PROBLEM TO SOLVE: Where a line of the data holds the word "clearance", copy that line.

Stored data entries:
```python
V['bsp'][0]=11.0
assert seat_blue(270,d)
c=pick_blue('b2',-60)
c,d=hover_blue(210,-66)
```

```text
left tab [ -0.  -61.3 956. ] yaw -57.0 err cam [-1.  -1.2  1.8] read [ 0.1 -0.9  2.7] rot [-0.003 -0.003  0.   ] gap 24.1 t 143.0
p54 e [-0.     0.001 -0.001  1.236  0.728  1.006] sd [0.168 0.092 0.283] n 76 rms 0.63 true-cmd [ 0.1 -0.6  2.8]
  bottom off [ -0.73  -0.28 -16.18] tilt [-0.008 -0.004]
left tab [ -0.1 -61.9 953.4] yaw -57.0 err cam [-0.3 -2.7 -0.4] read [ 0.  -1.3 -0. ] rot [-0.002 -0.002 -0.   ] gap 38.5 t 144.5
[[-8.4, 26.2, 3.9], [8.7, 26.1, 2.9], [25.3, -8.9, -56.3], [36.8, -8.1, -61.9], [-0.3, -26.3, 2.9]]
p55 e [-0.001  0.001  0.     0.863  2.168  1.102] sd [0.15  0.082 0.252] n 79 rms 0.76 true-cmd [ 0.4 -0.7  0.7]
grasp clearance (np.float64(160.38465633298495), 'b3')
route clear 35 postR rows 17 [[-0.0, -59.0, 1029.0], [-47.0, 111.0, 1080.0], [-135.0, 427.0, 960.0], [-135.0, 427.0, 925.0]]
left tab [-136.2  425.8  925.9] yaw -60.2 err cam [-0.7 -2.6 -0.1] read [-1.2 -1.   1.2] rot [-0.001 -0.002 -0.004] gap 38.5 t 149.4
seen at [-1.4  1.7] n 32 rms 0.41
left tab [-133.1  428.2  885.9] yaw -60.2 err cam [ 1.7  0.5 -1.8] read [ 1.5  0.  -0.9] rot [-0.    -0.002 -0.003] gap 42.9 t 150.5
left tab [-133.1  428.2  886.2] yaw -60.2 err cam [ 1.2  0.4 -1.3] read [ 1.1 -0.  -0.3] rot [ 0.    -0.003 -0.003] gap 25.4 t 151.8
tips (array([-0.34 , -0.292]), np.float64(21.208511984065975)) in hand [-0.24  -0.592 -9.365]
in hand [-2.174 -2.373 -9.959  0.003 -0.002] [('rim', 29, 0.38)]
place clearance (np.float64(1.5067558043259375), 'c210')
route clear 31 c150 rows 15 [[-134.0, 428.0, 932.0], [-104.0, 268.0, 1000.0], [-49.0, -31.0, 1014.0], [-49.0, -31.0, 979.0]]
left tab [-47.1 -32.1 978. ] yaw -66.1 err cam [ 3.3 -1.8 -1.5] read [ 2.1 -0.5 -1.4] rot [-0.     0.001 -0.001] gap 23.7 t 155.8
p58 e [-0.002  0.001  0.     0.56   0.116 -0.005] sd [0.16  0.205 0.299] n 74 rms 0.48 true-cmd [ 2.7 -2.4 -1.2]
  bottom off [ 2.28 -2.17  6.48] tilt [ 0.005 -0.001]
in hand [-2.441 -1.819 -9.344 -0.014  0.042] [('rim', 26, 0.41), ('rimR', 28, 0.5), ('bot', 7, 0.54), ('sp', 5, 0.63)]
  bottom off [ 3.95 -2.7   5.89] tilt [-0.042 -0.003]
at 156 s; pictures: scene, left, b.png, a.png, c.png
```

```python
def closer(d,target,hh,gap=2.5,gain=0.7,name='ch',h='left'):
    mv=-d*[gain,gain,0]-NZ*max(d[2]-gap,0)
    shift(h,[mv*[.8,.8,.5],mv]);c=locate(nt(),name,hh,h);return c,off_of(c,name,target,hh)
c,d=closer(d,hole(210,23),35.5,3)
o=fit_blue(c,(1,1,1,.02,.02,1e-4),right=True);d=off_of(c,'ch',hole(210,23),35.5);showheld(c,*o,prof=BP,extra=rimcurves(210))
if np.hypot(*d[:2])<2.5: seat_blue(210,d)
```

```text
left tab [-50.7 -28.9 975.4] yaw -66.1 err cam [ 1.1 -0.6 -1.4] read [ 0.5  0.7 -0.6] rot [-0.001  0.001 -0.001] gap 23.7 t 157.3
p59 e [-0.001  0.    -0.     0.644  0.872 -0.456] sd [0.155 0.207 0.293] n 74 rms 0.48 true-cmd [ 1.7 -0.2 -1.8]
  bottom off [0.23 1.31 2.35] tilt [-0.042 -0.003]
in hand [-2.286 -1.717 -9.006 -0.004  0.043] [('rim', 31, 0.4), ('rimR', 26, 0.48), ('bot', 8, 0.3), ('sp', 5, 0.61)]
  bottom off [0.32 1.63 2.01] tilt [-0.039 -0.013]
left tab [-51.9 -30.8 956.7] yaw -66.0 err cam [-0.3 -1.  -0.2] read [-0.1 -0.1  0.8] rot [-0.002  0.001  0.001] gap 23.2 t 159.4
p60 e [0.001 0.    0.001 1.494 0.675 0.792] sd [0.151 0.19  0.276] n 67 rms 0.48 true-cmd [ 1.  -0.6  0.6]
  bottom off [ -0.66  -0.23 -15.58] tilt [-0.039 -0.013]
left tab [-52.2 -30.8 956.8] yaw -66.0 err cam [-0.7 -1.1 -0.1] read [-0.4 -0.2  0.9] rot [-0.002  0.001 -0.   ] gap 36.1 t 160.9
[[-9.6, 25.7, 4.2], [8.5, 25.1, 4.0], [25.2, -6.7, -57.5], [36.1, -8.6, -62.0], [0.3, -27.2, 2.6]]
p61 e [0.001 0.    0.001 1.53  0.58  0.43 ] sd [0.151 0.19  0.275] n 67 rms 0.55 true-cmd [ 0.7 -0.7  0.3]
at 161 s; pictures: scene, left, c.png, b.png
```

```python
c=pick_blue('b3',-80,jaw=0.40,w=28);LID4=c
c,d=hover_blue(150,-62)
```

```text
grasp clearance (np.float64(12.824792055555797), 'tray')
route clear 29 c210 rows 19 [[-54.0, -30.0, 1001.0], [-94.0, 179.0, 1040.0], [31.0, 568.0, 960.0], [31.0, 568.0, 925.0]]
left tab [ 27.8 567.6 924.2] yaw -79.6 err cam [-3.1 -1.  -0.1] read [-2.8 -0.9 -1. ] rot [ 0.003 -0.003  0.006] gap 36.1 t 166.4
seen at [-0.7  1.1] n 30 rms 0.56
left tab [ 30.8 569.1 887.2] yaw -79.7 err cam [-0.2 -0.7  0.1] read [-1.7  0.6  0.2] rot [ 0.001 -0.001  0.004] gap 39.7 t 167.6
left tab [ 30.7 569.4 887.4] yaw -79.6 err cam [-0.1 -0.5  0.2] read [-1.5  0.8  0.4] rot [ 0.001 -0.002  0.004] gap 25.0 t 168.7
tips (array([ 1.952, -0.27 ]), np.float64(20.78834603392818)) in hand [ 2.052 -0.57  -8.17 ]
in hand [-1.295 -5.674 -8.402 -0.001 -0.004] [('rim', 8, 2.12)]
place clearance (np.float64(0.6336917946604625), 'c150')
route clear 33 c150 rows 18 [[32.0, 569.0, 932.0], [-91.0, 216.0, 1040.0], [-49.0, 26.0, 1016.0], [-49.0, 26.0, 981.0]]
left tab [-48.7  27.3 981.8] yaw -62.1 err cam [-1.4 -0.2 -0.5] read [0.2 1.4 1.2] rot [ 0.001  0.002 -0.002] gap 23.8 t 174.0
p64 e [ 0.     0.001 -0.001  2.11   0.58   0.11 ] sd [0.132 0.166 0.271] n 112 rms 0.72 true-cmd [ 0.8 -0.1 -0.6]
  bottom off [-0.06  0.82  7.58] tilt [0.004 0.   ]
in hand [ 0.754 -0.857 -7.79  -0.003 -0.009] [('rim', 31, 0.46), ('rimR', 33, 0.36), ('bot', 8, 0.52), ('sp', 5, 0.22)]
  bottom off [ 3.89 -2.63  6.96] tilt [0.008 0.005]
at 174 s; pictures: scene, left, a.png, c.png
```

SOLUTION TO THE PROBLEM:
grasp clearance (np.float64(160.38465633298495), 'b3')
place clearance (np.float64(1.5067558043259375), 'c210')
grasp clearance (np.float64(12.824792055555797), 'tray')
place clearance (np.float64(0.6336917946604625), 'c150')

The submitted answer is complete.